In 1996, agents from the Federal Bureau of Investigation (“FBI”), Environmental Protection Agency (“EPA”), United States Marshal Service, Coast Guard, and Louisiana State law enforcement executed a search warrant on a facility, owned by the Canal Refining Company (“Canal”). Vidrine v. United States, 846 F.Supp.2d 550, 555 (W.D.La.2011). This facility was managed by Hubert P. Vidrine Jr. and used by Trinity to transport oil. Id. at 555, 574-75. The warrant was based on the belief that Canal was illegally accepting and receiving hazardous materials without the required permits. See id. at 573.

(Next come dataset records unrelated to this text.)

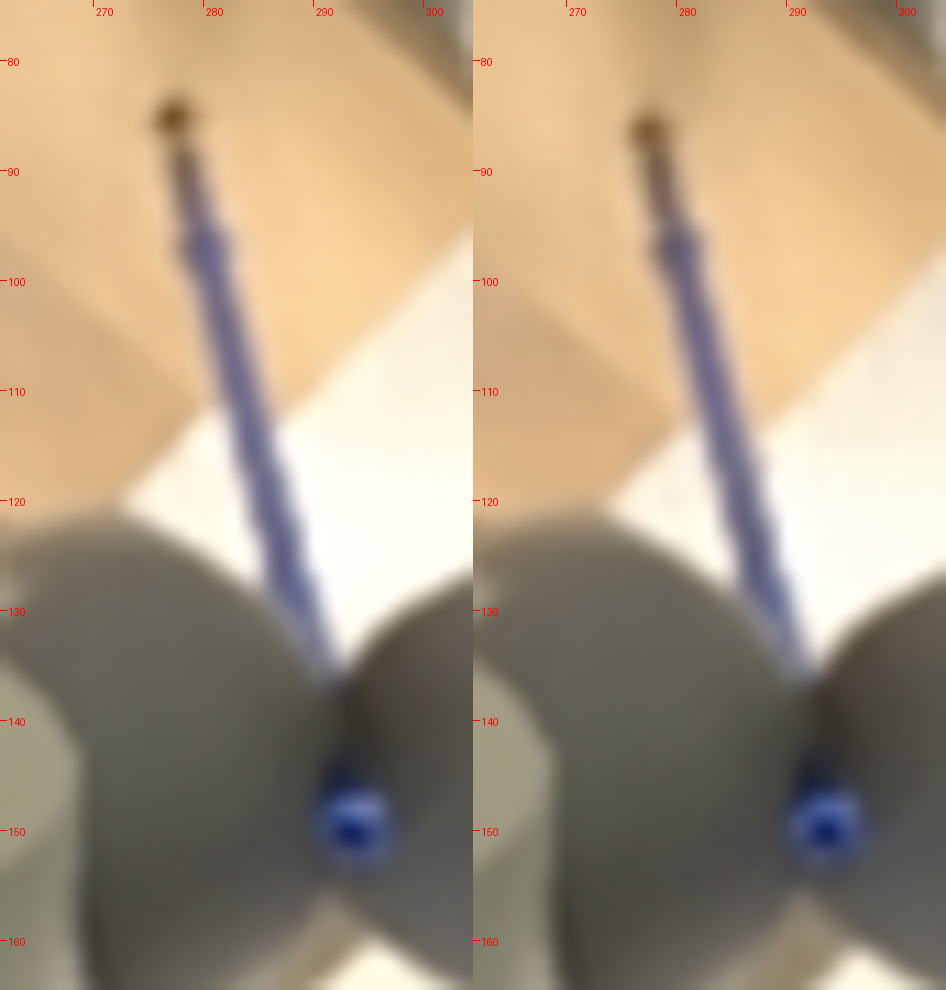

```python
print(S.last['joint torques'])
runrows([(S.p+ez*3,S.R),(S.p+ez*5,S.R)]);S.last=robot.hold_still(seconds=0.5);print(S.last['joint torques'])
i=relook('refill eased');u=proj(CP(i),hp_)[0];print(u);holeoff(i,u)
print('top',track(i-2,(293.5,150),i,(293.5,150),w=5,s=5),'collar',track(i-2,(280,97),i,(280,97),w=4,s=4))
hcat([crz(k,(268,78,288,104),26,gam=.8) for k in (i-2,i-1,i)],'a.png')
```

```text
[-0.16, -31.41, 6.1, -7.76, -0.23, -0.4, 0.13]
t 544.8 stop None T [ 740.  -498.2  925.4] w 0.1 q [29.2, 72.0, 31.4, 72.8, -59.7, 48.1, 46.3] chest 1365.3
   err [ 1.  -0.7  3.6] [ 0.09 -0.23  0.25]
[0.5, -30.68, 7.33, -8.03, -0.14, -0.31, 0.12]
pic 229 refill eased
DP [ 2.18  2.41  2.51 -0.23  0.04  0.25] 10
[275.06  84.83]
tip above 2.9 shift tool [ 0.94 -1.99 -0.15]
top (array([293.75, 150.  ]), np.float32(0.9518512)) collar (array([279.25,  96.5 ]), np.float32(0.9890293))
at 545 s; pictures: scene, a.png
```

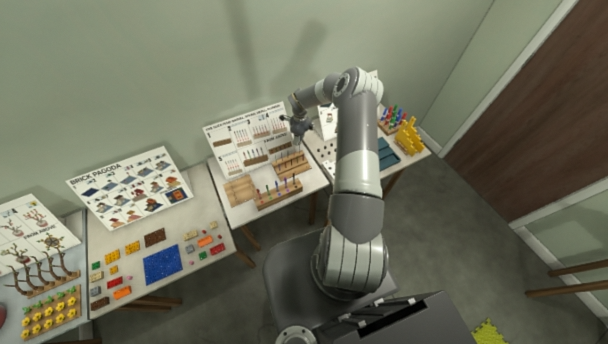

Among the agents involved in executing this warrant were Keith Phillips of the EPA and Ekko Barnhill of the FBI. Id. at 574. While they were working on the case, Agents Phillips and Barnhill began having an affair. Id. at 585. According to Agent Barnhill, they were only physically intimate while working together on the Canal case, as the investigation offered an opportunity for them to be together without raising the suspicions of Agent Phillips’s wife. See id. at 624.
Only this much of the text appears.